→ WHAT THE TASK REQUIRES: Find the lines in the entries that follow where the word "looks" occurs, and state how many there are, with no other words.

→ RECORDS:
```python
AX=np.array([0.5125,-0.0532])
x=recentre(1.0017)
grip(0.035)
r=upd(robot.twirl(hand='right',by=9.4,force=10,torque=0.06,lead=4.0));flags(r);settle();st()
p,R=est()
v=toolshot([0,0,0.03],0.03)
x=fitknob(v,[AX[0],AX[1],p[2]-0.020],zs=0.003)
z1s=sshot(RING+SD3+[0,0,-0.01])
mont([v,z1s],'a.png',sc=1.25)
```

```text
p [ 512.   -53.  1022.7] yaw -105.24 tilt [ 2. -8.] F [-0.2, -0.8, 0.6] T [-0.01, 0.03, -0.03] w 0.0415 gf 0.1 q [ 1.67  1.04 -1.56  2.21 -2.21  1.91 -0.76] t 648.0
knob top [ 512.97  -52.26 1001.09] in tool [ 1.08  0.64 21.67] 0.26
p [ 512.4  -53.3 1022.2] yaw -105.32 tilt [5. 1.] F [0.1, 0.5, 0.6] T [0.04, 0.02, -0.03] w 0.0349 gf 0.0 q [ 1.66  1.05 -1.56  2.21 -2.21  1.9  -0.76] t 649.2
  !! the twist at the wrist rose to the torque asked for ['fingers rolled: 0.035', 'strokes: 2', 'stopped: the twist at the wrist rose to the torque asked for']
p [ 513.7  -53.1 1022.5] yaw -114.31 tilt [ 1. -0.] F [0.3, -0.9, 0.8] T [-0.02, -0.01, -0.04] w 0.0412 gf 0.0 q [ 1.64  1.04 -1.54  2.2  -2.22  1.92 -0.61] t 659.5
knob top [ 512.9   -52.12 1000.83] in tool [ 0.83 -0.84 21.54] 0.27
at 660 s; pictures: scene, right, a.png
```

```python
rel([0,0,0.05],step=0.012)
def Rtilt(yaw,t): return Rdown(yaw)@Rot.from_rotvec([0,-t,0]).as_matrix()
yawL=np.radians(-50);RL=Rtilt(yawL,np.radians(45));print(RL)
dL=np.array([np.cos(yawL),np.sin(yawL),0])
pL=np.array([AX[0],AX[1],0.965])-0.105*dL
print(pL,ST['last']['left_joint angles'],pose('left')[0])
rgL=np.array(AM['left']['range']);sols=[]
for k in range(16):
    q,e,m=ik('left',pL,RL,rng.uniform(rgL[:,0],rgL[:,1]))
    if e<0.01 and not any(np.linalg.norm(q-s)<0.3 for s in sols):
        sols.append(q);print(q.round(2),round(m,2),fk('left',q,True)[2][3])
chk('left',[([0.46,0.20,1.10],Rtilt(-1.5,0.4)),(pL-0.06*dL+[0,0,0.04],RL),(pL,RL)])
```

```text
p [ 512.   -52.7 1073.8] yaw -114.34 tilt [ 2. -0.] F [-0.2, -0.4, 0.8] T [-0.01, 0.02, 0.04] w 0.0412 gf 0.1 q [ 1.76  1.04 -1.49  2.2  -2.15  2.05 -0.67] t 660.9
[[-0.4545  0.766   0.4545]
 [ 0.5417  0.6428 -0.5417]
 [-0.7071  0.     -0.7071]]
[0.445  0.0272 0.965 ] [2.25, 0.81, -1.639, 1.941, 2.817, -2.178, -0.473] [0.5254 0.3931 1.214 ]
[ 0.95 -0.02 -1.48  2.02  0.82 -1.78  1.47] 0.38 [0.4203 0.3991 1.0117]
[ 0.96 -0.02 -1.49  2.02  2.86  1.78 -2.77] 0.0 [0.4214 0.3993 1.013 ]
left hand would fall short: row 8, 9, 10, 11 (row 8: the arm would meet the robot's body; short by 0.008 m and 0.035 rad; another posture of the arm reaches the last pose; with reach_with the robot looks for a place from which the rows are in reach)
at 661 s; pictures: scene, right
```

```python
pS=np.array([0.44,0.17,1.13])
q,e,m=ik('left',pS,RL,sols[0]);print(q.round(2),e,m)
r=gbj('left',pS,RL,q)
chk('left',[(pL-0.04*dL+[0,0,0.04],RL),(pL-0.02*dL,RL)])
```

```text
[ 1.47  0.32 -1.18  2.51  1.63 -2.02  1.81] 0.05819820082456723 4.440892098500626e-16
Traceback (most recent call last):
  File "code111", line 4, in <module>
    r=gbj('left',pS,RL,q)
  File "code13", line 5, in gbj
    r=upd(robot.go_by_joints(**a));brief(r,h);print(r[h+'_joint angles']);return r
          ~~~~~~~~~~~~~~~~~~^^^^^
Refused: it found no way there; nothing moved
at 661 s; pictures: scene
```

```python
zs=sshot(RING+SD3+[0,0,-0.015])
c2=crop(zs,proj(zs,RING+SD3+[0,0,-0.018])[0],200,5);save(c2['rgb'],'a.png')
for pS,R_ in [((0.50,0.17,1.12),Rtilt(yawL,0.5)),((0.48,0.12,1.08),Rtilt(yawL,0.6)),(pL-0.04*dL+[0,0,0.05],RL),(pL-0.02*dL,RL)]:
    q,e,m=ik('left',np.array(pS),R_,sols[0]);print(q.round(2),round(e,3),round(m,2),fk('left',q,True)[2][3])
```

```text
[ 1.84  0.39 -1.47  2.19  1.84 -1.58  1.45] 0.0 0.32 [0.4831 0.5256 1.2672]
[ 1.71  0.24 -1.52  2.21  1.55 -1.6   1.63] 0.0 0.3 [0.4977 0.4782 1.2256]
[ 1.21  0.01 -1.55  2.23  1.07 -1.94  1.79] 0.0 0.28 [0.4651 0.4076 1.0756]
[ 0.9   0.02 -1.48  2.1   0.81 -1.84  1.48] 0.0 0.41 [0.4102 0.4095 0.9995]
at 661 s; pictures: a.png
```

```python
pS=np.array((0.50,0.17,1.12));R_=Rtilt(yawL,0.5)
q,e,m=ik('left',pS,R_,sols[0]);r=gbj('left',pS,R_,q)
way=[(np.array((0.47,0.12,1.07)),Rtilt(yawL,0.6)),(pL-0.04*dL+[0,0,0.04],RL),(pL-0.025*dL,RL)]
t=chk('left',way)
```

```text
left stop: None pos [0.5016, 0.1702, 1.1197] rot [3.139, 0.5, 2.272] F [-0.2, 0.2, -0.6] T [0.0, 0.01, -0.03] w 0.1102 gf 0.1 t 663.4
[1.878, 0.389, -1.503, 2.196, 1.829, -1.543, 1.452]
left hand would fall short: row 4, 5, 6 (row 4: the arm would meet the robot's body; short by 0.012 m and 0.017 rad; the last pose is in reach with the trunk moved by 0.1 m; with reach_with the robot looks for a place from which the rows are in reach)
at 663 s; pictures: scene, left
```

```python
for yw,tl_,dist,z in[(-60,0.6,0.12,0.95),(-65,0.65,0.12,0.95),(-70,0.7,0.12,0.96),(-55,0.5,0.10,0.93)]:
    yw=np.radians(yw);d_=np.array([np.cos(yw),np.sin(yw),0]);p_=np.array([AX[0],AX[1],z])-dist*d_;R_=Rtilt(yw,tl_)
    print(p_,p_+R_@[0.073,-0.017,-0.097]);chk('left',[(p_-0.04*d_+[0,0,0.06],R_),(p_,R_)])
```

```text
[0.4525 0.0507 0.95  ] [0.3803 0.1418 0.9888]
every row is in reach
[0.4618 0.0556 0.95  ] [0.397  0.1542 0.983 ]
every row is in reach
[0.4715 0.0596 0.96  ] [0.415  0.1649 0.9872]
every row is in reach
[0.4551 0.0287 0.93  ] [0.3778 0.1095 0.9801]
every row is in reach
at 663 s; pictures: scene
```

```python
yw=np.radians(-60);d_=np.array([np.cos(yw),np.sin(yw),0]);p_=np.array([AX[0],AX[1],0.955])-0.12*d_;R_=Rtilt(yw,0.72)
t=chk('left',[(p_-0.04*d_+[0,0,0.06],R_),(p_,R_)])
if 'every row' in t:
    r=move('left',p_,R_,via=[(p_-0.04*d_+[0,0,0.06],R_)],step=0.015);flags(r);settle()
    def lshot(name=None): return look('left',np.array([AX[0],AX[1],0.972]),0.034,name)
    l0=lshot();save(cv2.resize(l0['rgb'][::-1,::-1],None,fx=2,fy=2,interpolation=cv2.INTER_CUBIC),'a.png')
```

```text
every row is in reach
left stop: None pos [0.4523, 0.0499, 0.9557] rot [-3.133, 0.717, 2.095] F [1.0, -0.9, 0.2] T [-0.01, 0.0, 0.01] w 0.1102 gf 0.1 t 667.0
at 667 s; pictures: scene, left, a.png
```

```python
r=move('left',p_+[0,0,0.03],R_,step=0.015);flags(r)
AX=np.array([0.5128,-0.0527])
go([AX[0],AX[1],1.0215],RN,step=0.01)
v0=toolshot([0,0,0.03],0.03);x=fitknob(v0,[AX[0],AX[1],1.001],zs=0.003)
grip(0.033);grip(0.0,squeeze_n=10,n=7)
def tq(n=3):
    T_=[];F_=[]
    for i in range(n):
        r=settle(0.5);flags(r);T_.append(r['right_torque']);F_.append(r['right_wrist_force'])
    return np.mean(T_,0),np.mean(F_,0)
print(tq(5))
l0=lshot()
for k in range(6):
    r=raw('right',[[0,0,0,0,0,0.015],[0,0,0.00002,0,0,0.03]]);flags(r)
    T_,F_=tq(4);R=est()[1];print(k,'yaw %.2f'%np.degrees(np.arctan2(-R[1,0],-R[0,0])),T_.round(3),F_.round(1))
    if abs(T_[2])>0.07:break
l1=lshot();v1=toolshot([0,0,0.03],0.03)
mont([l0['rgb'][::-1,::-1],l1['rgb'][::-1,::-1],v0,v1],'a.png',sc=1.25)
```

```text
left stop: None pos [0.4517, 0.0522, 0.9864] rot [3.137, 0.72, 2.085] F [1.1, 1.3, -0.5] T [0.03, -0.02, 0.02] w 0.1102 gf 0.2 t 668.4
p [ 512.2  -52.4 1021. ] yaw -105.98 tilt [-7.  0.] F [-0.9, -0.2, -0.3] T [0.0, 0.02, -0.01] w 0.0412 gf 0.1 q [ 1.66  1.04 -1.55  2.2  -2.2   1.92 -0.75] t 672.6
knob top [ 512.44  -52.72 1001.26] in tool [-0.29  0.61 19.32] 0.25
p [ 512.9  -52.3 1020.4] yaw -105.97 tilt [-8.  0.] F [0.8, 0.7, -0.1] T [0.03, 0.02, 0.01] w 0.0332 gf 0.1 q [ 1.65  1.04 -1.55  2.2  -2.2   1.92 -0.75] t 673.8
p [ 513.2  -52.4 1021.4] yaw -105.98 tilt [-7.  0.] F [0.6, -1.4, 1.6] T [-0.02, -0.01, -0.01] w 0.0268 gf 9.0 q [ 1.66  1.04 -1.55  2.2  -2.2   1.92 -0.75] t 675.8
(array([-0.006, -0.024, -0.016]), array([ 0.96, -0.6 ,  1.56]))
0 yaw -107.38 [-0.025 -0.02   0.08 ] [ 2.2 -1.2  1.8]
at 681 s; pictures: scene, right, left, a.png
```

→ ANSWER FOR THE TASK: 2